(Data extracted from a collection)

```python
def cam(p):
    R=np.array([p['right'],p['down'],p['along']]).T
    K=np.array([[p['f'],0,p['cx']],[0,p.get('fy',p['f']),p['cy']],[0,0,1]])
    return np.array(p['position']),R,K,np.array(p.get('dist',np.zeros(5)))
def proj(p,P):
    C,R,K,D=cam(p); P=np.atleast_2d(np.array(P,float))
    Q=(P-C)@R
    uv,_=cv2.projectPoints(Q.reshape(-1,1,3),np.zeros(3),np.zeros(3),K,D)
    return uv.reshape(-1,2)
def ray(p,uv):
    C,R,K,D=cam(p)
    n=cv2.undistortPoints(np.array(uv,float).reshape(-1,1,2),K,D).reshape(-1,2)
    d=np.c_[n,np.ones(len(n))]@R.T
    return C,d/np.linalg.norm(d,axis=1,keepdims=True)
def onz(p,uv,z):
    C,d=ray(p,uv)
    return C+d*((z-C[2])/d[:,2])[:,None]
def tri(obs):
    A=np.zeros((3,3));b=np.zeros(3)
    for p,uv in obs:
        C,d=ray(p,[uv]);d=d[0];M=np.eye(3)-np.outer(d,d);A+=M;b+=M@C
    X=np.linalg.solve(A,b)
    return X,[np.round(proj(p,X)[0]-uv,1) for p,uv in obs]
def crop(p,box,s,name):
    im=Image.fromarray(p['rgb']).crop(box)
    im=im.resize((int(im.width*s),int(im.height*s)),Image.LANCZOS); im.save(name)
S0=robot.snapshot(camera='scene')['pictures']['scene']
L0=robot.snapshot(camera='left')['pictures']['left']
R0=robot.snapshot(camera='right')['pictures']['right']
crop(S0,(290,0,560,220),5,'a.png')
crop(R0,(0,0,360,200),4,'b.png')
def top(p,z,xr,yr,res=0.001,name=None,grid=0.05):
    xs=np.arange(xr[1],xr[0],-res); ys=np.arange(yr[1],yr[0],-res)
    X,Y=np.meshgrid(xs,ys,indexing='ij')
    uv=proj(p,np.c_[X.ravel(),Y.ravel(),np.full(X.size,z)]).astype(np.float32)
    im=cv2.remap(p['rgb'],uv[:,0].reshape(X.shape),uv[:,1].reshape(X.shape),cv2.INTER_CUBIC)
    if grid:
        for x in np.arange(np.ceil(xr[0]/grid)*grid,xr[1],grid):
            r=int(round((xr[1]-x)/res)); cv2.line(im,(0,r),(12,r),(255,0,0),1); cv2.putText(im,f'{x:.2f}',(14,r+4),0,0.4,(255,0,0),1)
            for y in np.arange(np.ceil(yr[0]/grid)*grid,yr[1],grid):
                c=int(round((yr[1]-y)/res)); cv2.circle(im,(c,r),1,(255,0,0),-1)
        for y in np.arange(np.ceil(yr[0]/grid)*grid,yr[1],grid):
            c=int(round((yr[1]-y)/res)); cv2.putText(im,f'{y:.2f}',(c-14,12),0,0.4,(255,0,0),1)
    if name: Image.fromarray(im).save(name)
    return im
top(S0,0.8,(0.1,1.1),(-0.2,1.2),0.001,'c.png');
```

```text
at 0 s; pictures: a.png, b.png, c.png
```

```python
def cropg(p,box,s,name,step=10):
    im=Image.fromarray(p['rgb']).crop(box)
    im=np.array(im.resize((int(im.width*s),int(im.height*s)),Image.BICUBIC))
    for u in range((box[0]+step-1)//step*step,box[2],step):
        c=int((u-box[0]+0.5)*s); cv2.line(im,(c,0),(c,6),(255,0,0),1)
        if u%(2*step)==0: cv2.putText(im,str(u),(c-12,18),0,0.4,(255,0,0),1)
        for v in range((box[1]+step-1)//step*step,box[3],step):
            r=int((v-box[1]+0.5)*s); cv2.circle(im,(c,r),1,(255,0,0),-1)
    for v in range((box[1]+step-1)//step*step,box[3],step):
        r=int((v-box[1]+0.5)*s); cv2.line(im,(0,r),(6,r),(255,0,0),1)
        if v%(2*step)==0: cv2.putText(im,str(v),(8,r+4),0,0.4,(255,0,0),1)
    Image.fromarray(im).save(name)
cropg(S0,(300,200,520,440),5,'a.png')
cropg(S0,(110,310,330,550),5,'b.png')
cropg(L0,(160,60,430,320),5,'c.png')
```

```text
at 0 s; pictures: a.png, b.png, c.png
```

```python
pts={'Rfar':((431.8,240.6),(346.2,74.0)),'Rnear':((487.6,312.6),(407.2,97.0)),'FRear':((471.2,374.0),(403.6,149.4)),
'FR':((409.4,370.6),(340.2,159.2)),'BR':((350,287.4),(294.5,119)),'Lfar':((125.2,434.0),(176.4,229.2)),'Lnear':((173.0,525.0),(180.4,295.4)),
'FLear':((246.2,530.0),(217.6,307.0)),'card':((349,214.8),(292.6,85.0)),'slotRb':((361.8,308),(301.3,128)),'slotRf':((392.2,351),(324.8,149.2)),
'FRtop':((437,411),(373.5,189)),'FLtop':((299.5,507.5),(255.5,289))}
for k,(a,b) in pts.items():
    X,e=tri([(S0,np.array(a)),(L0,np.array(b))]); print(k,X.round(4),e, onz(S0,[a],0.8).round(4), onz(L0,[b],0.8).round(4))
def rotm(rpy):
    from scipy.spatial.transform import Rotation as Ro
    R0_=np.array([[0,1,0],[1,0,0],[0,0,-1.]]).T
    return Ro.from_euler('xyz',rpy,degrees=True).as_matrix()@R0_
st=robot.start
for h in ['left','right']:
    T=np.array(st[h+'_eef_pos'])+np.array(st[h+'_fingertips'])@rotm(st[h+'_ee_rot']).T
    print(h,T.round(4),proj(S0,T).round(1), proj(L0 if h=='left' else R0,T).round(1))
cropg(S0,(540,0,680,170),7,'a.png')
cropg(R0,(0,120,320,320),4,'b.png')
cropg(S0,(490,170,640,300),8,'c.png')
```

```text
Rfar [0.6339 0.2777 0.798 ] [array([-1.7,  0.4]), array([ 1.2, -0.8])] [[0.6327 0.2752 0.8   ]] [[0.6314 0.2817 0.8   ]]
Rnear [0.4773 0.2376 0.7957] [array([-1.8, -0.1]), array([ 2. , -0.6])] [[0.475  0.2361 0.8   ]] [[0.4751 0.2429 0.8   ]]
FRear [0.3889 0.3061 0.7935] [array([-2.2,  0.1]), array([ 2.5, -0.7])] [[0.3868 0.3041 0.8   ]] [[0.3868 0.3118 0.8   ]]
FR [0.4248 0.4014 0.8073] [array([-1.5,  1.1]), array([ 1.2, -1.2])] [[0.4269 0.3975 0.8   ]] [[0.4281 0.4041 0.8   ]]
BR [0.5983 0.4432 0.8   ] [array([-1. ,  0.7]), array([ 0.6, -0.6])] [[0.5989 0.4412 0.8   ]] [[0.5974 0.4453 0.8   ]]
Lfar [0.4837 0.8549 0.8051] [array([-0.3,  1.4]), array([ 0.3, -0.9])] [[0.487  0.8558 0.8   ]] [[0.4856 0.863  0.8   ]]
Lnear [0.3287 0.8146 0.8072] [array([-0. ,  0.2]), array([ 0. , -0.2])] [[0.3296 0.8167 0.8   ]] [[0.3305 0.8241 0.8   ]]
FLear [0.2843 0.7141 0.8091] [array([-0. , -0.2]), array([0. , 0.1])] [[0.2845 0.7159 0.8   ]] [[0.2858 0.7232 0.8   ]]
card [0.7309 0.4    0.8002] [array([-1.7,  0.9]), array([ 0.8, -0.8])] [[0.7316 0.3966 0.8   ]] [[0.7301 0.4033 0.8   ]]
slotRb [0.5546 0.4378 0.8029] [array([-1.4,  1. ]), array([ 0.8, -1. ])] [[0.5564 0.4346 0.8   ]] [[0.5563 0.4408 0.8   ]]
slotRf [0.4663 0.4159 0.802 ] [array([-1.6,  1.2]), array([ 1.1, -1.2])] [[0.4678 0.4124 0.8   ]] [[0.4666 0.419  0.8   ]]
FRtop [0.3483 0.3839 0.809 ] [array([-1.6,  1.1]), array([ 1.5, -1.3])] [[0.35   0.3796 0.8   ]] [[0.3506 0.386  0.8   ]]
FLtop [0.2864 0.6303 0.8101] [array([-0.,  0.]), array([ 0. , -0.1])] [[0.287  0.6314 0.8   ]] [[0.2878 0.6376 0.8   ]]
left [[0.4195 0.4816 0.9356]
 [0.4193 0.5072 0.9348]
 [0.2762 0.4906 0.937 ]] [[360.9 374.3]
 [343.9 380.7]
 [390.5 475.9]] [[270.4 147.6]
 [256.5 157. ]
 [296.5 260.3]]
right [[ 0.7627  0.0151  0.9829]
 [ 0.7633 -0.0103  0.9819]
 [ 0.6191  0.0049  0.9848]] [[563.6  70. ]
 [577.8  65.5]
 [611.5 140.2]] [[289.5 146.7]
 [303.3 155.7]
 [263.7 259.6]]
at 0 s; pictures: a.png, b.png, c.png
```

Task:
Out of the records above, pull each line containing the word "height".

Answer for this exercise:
    im=im.resize((int(im.width*s),int(im.height*s)),Image.LANCZOS); im.save(name)
    im=np.array(im.resize((int(im.width*s),int(im.height*s)),Image.BICUBIC))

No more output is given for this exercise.